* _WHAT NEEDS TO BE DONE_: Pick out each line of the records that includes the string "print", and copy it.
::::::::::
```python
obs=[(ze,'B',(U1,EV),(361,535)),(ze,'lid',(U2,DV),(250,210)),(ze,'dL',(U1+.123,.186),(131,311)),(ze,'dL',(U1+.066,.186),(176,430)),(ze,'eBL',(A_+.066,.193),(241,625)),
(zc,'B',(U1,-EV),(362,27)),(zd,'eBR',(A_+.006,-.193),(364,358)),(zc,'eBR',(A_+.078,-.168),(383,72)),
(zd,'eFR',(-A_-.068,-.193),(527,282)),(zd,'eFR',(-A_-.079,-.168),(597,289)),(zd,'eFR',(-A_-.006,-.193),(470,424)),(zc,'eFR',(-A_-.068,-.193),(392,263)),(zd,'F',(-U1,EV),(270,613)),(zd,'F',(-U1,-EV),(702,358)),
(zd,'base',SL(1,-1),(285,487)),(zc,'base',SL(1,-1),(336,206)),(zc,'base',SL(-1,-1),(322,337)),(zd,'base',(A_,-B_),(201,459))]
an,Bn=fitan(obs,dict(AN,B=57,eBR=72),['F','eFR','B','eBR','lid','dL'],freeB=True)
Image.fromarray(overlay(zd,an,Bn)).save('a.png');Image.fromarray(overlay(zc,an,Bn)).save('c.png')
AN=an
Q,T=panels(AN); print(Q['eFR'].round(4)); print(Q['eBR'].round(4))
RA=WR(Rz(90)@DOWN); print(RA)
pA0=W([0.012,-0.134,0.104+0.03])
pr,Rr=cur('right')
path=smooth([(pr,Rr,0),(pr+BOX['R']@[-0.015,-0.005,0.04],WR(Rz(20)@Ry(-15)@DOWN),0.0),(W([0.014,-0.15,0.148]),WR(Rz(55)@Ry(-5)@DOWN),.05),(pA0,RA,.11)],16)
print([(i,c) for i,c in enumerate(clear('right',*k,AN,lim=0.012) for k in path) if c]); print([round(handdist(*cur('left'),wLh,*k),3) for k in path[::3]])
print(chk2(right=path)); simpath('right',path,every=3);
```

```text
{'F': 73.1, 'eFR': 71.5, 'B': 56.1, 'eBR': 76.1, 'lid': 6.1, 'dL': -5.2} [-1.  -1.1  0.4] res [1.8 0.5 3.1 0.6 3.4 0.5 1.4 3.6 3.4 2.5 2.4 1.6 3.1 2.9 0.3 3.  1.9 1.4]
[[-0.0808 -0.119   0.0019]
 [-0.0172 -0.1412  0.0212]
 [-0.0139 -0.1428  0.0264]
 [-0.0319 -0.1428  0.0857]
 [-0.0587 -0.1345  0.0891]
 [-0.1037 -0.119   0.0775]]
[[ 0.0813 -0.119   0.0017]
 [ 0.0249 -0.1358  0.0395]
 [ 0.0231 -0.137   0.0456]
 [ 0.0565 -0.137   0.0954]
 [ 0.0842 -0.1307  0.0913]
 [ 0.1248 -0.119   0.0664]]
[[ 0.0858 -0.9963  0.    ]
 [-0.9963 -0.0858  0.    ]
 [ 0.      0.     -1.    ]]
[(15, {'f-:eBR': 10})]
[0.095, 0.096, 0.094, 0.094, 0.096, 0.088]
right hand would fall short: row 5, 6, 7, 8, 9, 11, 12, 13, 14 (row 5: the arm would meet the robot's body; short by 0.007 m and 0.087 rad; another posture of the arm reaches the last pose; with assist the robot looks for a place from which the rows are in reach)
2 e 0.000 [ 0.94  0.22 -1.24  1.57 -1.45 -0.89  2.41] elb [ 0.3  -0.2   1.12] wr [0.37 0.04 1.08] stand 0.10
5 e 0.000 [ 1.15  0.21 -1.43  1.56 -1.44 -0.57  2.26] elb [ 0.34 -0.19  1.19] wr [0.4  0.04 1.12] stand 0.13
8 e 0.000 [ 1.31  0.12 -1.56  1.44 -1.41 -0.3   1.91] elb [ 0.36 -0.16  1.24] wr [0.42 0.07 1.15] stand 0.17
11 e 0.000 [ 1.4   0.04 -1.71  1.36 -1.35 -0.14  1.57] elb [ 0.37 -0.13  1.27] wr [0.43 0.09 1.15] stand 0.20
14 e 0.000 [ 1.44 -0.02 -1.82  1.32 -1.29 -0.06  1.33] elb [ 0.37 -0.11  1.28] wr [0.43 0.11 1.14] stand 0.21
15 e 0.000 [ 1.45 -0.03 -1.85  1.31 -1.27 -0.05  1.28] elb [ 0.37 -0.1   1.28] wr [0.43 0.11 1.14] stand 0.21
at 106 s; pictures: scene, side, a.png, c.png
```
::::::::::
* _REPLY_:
Q,T=panels(AN); print(Q['eFR'].round(4)); print(Q['eBR'].round(4))
RA=WR(Rz(90)@DOWN); print(RA)
print([(i,c) for i,c in enumerate(clear('right',*k,AN,lim=0.012) for k in path) if c]); print([round(handdist(*cur('left'),wLh,*k),3) for k in path[::3]])
print(chk2(right=path)); simpath('right',path,every=3);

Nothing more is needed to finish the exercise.